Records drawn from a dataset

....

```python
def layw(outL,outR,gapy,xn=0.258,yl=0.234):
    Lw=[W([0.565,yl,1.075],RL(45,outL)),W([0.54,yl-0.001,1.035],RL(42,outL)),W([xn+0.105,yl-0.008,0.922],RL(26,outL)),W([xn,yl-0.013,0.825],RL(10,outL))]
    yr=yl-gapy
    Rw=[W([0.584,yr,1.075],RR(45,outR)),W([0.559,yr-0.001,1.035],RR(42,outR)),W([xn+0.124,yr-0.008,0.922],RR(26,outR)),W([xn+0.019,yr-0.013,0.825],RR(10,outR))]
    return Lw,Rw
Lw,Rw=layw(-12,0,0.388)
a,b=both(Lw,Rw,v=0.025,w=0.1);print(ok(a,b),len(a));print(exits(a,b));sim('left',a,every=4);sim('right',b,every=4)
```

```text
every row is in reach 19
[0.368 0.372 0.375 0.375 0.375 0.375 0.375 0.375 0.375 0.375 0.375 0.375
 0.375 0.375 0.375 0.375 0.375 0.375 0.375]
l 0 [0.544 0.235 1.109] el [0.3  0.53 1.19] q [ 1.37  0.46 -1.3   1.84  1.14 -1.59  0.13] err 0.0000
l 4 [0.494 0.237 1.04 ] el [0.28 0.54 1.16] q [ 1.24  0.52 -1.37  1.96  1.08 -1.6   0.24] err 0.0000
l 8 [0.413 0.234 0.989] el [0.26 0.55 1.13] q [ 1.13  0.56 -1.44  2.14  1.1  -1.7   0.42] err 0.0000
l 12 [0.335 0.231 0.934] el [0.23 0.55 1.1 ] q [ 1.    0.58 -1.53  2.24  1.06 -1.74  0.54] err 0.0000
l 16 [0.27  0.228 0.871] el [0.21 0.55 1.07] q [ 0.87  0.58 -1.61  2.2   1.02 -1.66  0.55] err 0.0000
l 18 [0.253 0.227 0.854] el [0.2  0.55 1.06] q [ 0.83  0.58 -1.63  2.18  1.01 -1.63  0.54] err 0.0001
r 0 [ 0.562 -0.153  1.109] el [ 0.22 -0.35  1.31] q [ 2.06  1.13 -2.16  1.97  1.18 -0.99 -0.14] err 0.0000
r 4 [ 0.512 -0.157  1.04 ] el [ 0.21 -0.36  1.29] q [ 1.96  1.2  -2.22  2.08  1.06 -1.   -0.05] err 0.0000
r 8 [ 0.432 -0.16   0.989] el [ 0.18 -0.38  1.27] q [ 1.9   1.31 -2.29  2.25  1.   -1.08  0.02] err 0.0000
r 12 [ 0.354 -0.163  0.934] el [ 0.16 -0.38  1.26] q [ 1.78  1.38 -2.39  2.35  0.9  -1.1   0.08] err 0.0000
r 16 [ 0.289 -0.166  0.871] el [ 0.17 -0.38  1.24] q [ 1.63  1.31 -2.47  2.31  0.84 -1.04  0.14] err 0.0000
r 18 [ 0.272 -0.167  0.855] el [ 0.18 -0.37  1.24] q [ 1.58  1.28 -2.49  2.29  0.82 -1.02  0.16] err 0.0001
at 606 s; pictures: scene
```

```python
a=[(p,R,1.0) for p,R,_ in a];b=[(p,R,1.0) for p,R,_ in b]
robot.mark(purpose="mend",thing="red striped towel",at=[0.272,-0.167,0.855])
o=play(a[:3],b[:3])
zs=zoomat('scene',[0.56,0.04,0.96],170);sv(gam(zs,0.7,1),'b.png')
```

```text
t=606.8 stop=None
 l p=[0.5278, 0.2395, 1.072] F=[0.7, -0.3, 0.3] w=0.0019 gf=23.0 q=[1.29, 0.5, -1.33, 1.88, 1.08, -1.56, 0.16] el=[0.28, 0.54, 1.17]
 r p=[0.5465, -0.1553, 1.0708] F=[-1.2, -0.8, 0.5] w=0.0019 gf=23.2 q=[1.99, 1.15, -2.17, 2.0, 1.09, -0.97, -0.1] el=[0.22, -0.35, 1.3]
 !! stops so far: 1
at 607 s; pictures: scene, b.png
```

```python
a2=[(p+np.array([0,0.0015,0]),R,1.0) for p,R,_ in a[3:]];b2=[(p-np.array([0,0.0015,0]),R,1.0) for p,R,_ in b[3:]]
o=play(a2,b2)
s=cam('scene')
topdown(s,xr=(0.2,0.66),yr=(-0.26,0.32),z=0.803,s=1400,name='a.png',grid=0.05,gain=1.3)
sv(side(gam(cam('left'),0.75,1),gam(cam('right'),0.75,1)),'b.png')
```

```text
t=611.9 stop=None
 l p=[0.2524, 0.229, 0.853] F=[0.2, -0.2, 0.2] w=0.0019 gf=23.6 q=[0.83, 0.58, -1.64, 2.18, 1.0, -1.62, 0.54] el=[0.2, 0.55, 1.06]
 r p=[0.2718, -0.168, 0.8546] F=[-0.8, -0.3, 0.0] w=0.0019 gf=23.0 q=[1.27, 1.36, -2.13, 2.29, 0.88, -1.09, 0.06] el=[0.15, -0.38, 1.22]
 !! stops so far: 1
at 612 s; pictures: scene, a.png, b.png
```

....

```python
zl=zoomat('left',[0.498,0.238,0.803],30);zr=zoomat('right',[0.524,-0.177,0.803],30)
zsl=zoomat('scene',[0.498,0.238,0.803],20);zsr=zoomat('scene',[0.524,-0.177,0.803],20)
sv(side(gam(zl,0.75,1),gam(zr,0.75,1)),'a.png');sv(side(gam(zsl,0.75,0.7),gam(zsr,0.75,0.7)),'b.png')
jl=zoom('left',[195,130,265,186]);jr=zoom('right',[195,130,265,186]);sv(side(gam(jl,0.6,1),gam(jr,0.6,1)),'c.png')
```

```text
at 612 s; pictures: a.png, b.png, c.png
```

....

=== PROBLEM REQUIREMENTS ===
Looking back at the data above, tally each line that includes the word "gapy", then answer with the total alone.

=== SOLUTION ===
2